A close look at twice-weekly rifabutin
Study 23 was intended to provide a close-up look of the efficacy of twice-weekly rifabutin, says O’Brien. "We’d made the recommendation that rifabutin could replace rifampin and could be given twice weekly," he says. "But we’d never really looked at twice-weekly therapy for the co-infected in any detail." Because rifabutin avoids adverse drug interactions with protease inhibitors, it is the rifamycin of choice for HIV patients taking a protease inhibitor as part of highly active antiretroviral therapy (HAART).

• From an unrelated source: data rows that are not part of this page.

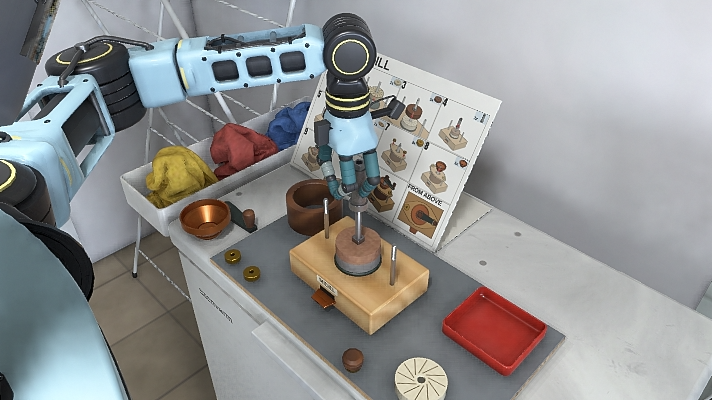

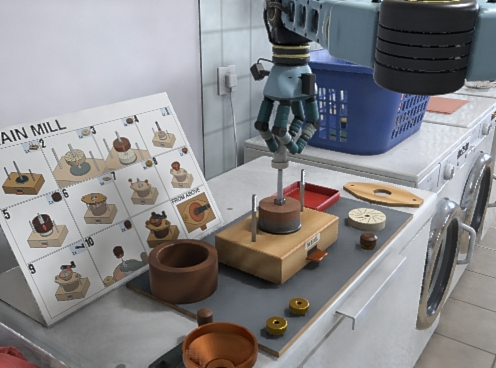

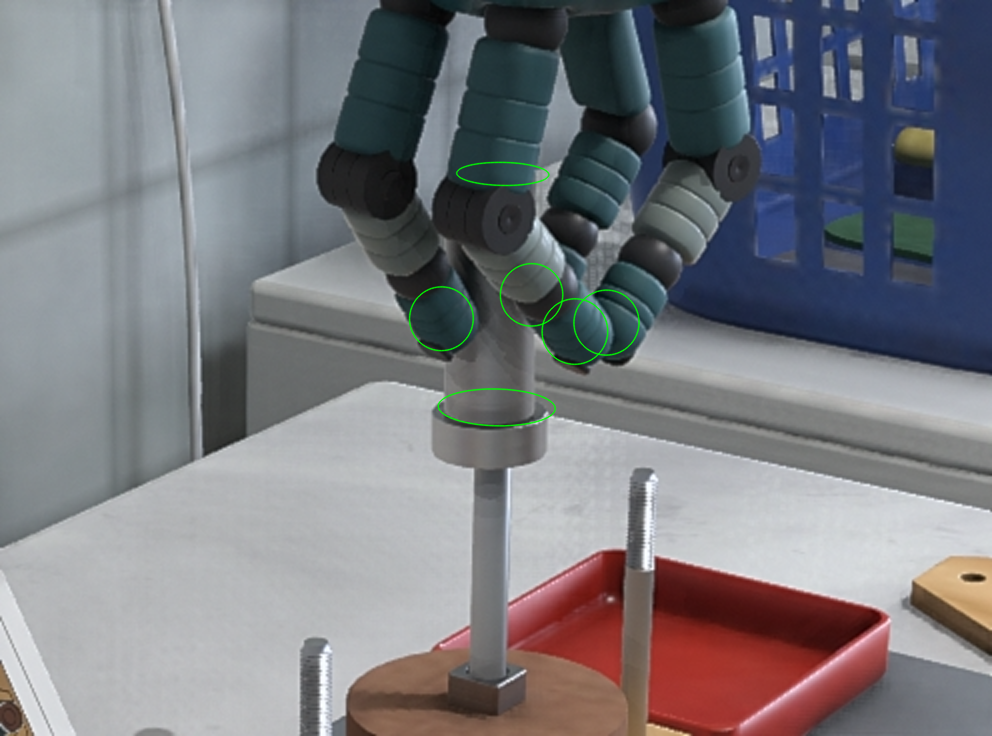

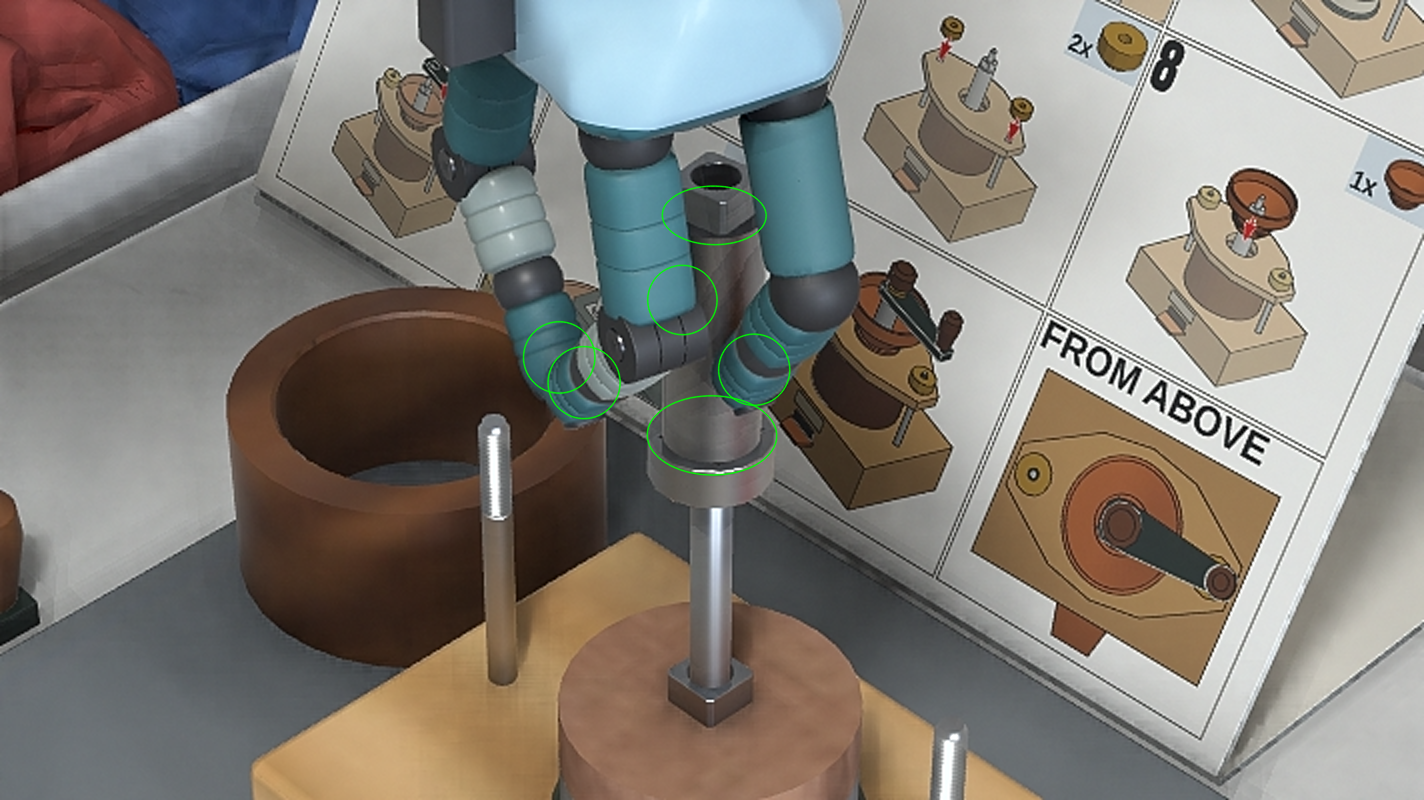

The new advisory nixing twice-weekly therapy applies to co-infected patients taking any rifamycin-containing regimen, whether or not they’re receiving HAART and taking rifabutin, O’Brien adds. It was decided to apply the injunction to all rifamycins because an earlier study had already shown that once-weekly rifapentine led to high rates of rifamycin resistance in co-infected patients. Plus, there was slight anecdotal evidence suggesting even twice-weekly rifampin can also lead to resistance, O’Brien adds.
As to whether daily therapy is better than thrice weekly during the continuation phase, there aren’t enough data yet to make that call, says Burman. In his own practice, "we’ll give daily in induction, but I don’t know yet what we’ll do in continuation," he says. "We’re still discussing it."
Burman and O’Brien say that in Study 23, drug resistance probably was caused by a combination of culprits. What set the stage was probably immune suppression, which allowed mycobacteria to continue replicating later in the course of therapy, says Burman.
There’s also the possibility that the HIV-infected patients were having trouble absorbing isoniazid, rifabutin’s companion drug during the continuation phase. "It doesn’t take much INH to suppress replication," Burman notes. "Taken every day, you can probably get away with some malabsorption." But when dosing frequency is just twice a week, there may not be enough drug available for good suppression, he adds.
Pharmaco-kinetic mismatch magnified
With more actively replicating TB bugs still on the scene, the effect of the mismatch in half-lives of the two drugs was magnified, Burman and O’Brien say. Like rifapentine and INH, rifabutin and INH are metabolized at strikingly different rates. The result is that rifabutin is still hanging around many hours after INH has departed. "The strange thing is, we already knew about the half-life mismatch," says Burman. "We just didn’t think it would matter." The reason was that British trials had already shown that giving even one drug during the last four months of treatment yields very good results, Burman says. After all, by that time, a patient’s bacterial burden has been drastically reduced, and what bugs do remain aren’t replicating.
It was generally assumed, therefore, that treatment for the continuation phase was probably a lot like treating latent TB infection, so giving what amounted to monotherapy wouldn’t matter, TBTC experts reasoned. In hindsight, that probably applies to patients with competent immune systems, Burman says — not those who are severely immune-deficient.
Even though overall TB case totals for the nation continue to fall, the new recommendation shows why this is no time for funding cutbacks, Bishai says. "With these recommendations will have to come a commitment for support, since this adds to the expense of correct care," he says. "There’s been talk of cutting back in light of falling TB rates. Perhaps we should be thinking instead about adding to funding," he says. The development also underscores the urgent need to find better intermittent drug regimens, Bishai adds.
Reference
1. Notice to Readers: acquired rifamycin resistance in persons with advanced HIV disease being treated for active tuberculosis with intermittent rifamycin-based regimens. MMWR 2002; 10:214-215.